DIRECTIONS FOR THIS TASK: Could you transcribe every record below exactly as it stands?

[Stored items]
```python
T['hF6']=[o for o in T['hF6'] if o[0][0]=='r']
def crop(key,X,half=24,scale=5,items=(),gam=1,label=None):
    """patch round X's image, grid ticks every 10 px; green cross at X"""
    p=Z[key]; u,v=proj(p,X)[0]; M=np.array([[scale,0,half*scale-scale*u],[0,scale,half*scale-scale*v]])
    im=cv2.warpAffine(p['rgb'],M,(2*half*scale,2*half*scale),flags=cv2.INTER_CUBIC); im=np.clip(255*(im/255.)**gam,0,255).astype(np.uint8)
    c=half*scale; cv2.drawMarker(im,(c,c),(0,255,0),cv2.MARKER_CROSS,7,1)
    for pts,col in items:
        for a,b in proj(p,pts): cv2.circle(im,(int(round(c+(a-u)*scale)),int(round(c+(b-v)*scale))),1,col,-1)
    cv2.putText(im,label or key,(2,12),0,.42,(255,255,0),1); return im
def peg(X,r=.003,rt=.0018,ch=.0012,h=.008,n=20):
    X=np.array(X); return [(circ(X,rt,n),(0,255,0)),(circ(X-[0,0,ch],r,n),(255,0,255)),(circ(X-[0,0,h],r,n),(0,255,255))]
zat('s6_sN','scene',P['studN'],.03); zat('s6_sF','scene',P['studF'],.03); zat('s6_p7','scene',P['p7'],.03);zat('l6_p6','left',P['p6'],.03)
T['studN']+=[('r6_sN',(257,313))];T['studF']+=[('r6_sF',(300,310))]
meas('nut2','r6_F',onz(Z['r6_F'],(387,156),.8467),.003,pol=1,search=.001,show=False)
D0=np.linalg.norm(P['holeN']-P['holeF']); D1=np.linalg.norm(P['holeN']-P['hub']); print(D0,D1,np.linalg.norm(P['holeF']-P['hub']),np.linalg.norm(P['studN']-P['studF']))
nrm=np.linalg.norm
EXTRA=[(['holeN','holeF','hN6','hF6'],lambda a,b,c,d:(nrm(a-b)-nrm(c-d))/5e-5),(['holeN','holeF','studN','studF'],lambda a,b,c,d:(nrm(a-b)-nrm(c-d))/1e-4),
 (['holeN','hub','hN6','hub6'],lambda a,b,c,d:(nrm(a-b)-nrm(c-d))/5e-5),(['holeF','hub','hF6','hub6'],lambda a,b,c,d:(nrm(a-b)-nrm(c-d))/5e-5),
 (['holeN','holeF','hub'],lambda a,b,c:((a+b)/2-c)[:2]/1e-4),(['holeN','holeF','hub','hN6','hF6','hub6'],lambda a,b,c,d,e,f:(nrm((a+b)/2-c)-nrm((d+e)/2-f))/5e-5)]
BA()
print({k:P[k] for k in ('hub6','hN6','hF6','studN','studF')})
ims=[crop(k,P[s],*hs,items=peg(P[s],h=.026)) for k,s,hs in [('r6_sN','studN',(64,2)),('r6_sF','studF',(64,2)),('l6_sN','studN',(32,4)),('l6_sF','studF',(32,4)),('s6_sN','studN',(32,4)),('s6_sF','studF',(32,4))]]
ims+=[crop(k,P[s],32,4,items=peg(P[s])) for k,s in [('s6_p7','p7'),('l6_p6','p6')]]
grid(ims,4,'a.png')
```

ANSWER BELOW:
```python
T['hF6']=[o for o in T['hF6'] if o[0][0]=='r']
def crop(key,X,half=24,scale=5,items=(),gam=1,label=None):
    """patch round X's image, grid ticks every 10 px; green cross at X"""
    p=Z[key]; u,v=proj(p,X)[0]; M=np.array([[scale,0,half*scale-scale*u],[0,scale,half*scale-scale*v]])
    im=cv2.warpAffine(p['rgb'],M,(2*half*scale,2*half*scale),flags=cv2.INTER_CUBIC); im=np.clip(255*(im/255.)**gam,0,255).astype(np.uint8)
    c=half*scale; cv2.drawMarker(im,(c,c),(0,255,0),cv2.MARKER_CROSS,7,1)
    for pts,col in items:
        for a,b in proj(p,pts): cv2.circle(im,(int(round(c+(a-u)*scale)),int(round(c+(b-v)*scale))),1,col,-1)
    cv2.putText(im,label or key,(2,12),0,.42,(255,255,0),1); return im
def peg(X,r=.003,rt=.0018,ch=.0012,h=.008,n=20):
    X=np.array(X); return [(circ(X,rt,n),(0,255,0)),(circ(X-[0,0,ch],r,n),(255,0,255)),(circ(X-[0,0,h],r,n),(0,255,255))]
zat('s6_sN','scene',P['studN'],.03); zat('s6_sF','scene',P['studF'],.03); zat('s6_p7','scene',P['p7'],.03);zat('l6_p6','left',P['p6'],.03)
T['studN']+=[('r6_sN',(257,313))];T['studF']+=[('r6_sF',(300,310))]
meas('nut2','r6_F',onz(Z['r6_F'],(387,156),.8467),.003,pol=1,search=.001,show=False)
D0=np.linalg.norm(P['holeN']-P['holeF']); D1=np.linalg.norm(P['holeN']-P['hub']); print(D0,D1,np.linalg.norm(P['holeF']-P['hub']),np.linalg.norm(P['studN']-P['studF']))
nrm=np.linalg.norm
EXTRA=[(['holeN','holeF','hN6','hF6'],lambda a,b,c,d:(nrm(a-b)-nrm(c-d))/5e-5),(['holeN','holeF','studN','studF'],lambda a,b,c,d:(nrm(a-b)-nrm(c-d))/1e-4),
 (['holeN','hub','hN6','hub6'],lambda a,b,c,d:(nrm(a-b)-nrm(c-d))/5e-5),(['holeF','hub','hF6','hub6'],lambda a,b,c,d:(nrm(a-b)-nrm(c-d))/5e-5),
 (['holeN','holeF','hub'],lambda a,b,c:((a+b)/2-c)[:2]/1e-4),(['holeN','holeF','hub','hN6','hF6','hub6'],lambda a,b,c,d,e,f:(nrm((a+b)/2-c)-nrm((d+e)/2-f))/5e-5)]
BA()
print({k:P[k] for k in ('hub6','hN6','hF6','studN','studF')})
ims=[crop(k,P[s],*hs,items=peg(P[s],h=.026)) for k,s,hs in [('r6_sN','studN',(64,2)),('r6_sF','studF',(64,2)),('l6_sN','studN',(32,4)),('l6_sF','studF',(32,4)),('s6_sN','studN',(32,4)),('s6_sF','studF',(32,4))]]
ims+=[crop(k,P[s],32,4,items=peg(P[s])) for k,s in [('s6_p7','p7'),('l6_p6','p6')]]
grid(ims,4,'a.png')
```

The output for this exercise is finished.